Following this paper https://arxiv.org/pdf/1906.09006.pdf, example 3.1, it seems that $$\text{Nat}(\mathscr{F},\mathscr{F})$$ should be the free group on one generator, also known as $$\mathbb{Z}$$, the morphism of monoids $$\alpha : \mathbb{Z} \to \text{Nat}(\mathscr{F},\mathscr{F})$$ is given by $$\alpha(n)_G:\mathscr{F}(G) \to \mathscr{F}(G), g\mapsto g^n$$. Which is natural in $$G$$. It is clearly injective.
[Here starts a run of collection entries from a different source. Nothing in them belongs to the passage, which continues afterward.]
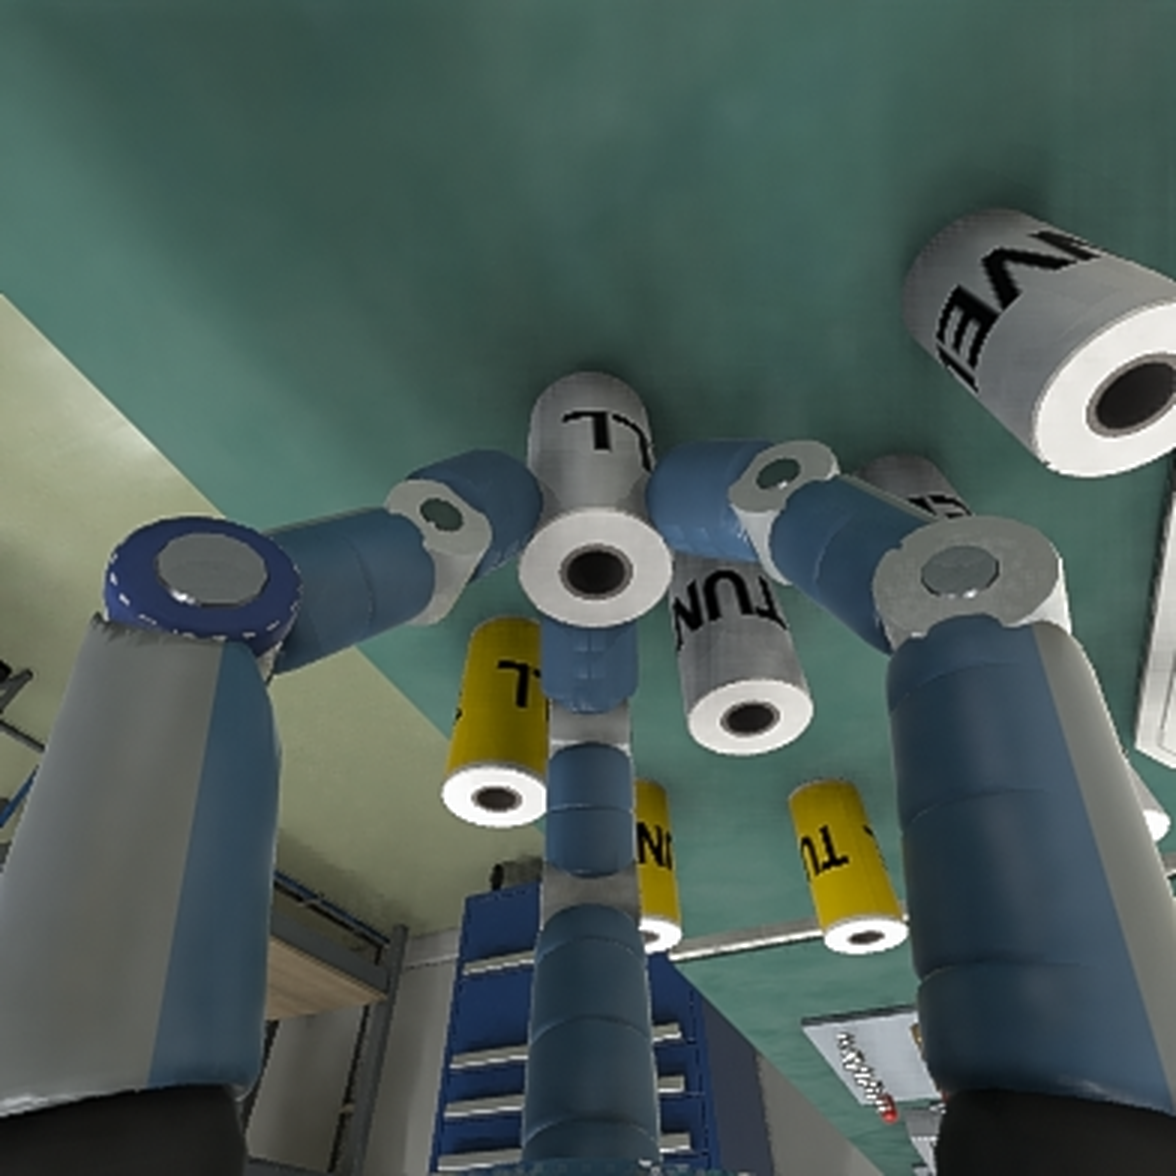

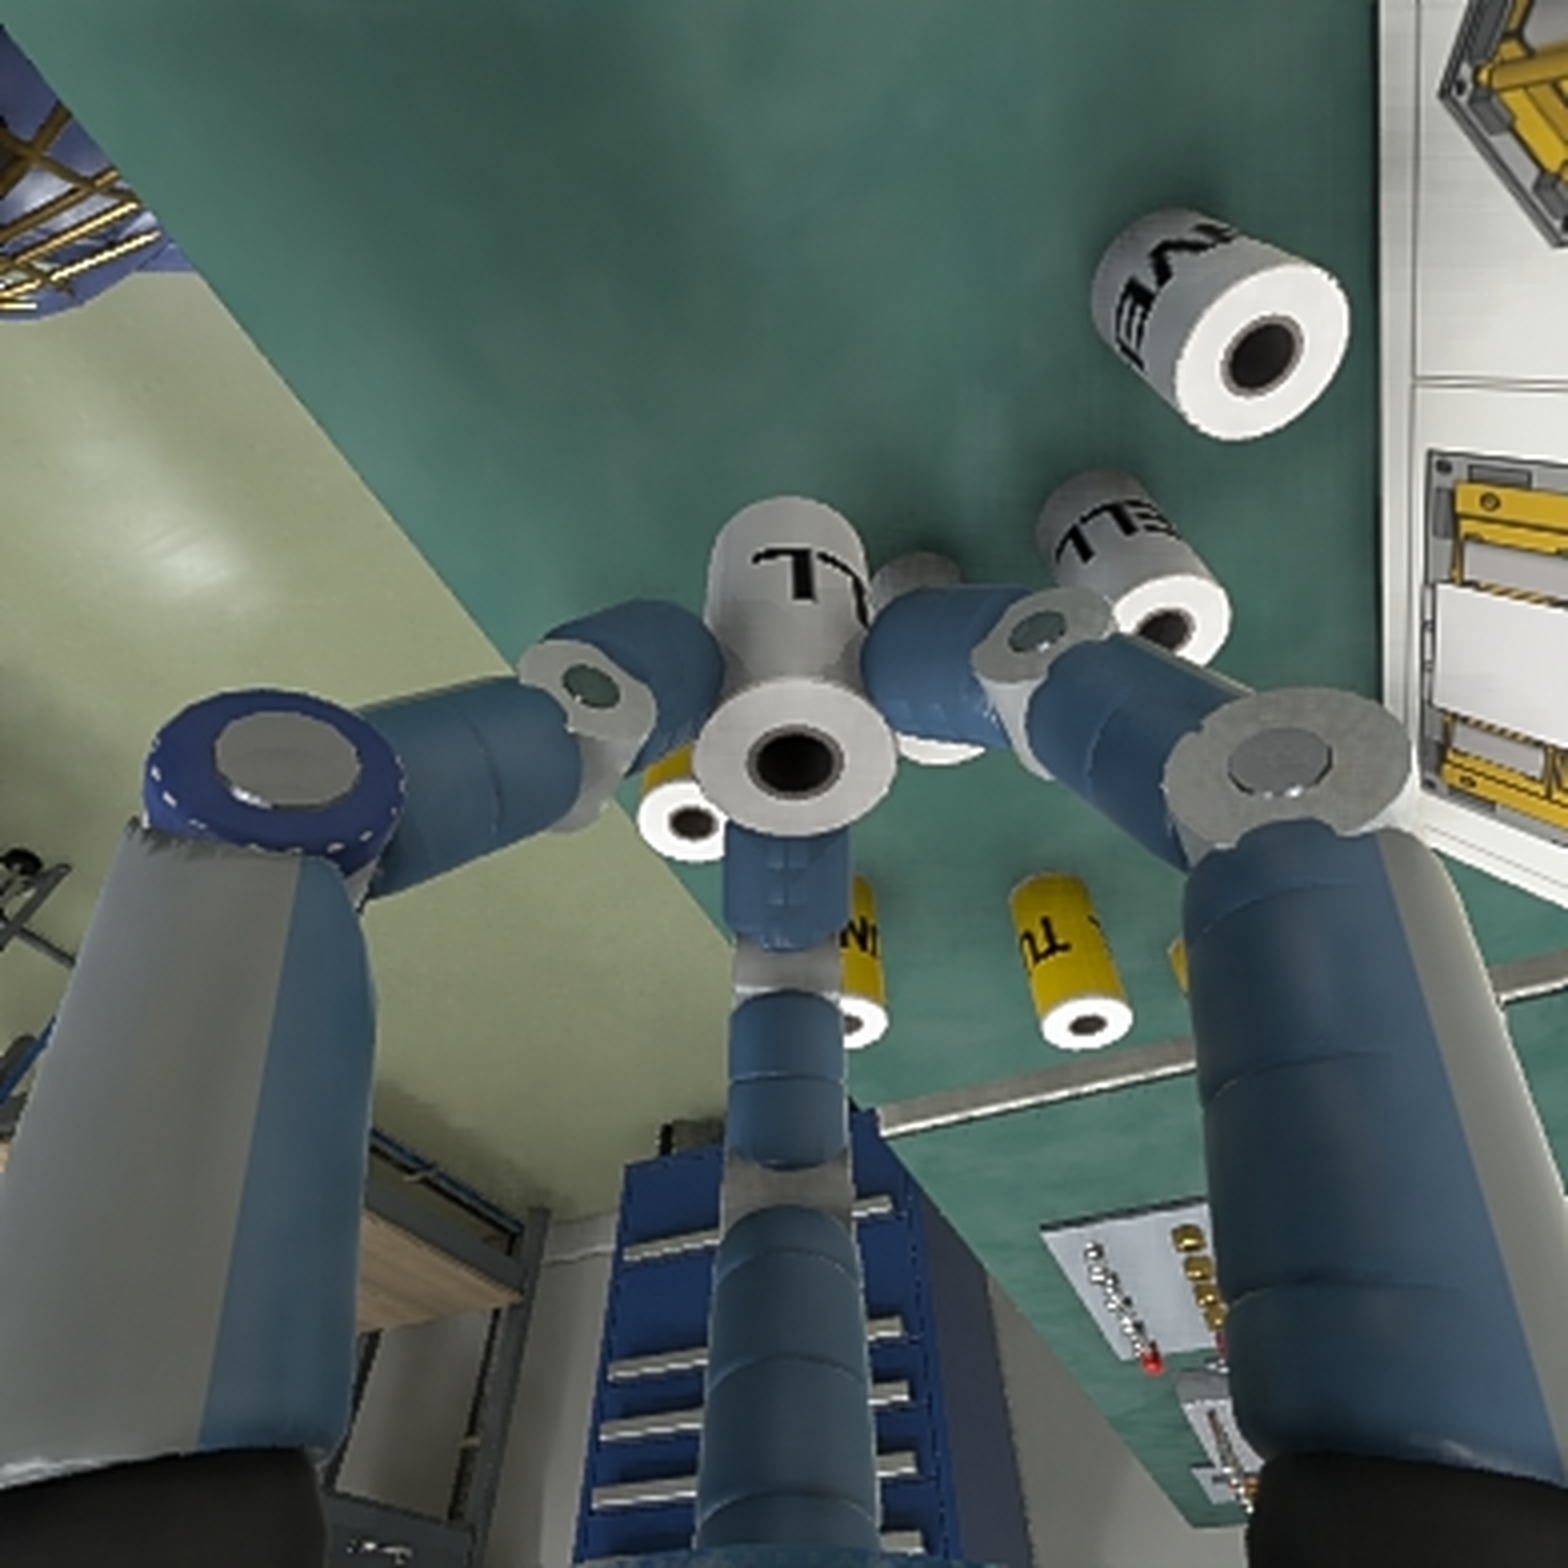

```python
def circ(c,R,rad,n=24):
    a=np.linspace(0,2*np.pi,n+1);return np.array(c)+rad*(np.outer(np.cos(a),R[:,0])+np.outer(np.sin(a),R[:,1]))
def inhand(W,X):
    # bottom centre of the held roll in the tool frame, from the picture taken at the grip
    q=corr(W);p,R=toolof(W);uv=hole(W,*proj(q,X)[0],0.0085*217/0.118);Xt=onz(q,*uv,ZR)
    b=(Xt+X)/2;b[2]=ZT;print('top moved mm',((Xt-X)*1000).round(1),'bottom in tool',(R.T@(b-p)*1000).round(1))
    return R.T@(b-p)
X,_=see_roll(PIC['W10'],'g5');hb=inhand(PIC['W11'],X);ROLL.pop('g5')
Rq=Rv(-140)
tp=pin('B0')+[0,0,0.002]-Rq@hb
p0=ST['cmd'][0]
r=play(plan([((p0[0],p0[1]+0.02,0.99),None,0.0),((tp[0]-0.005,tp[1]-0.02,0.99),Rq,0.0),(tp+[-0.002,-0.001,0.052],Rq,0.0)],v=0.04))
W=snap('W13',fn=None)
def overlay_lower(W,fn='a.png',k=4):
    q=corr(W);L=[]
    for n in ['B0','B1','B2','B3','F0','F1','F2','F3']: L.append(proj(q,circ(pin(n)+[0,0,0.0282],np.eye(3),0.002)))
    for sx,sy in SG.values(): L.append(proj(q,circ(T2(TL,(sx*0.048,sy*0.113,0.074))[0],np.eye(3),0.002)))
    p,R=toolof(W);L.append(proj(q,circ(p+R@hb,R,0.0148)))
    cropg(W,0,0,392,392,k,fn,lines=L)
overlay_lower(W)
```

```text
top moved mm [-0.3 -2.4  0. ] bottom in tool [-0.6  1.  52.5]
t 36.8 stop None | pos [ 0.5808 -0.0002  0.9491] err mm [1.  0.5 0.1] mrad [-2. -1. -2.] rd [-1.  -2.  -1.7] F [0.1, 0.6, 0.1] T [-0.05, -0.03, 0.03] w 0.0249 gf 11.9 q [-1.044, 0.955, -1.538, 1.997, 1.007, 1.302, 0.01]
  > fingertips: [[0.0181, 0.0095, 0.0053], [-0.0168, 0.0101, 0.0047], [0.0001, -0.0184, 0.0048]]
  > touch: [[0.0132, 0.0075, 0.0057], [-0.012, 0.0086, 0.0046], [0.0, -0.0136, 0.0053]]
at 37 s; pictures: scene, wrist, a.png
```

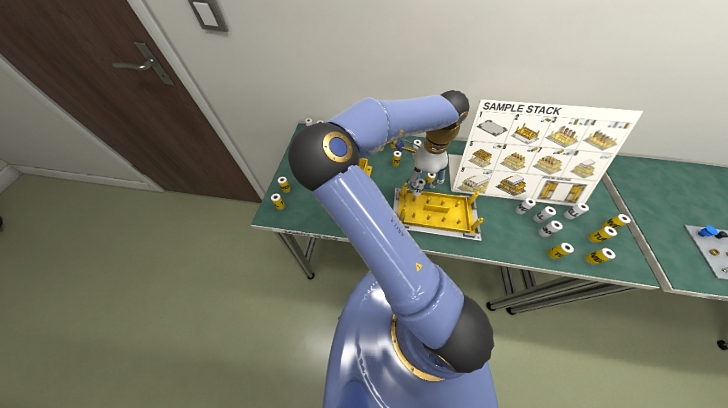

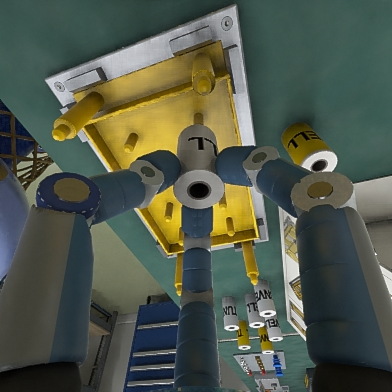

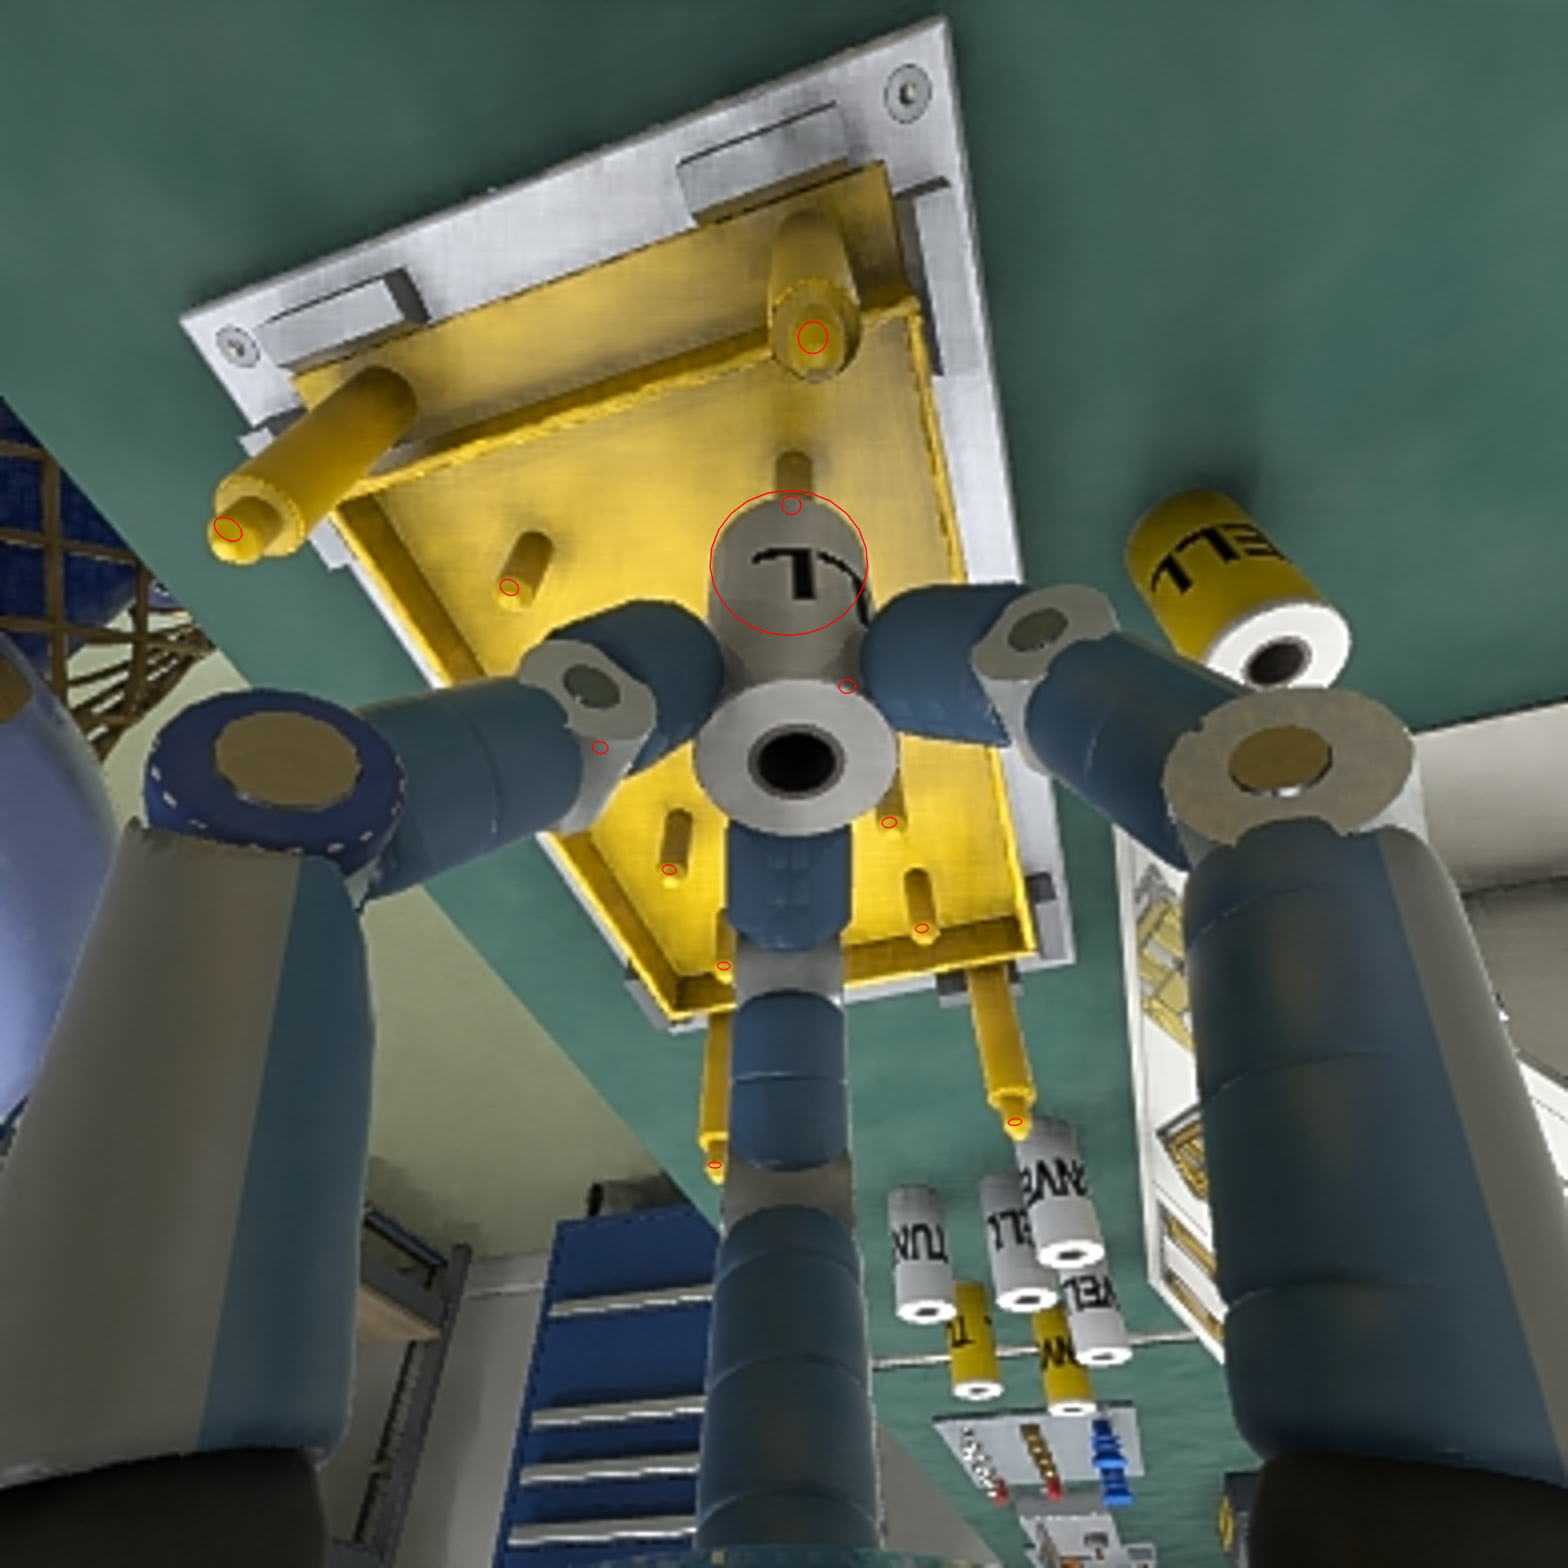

Actually there is a better way to see all this :

The forgetful functor $$\mathscr{F}$$ is corepresentable by $$\mathbb{Z}$$, i.e. $$\mathscr{F}(G) = \text{Hom}_{\text{Grp}}(\mathbb{Z},G)$$, so $$\text{Nat}(\mathscr{F},\mathscr{F}) \simeq \text{Nat}(\text{Hom}_{\text{Grp}}(\mathbb{Z},-),\text{Hom}_{\text{Grp}}(\mathbb{Z},-))\simeq \text{Hom}_{\text{Grp}}(\mathbb{Z},\mathbb{Z}) \simeq \mathbb{Z},$$ The last isomorphism is given by the fact that any group homomorphism from $$\mathbb{Z} \to \mathbb{Z}$$ is given by multiplication by some $$n\in \mathbb{Z}$$, and the former isomorphism is given by Yoneda lemma.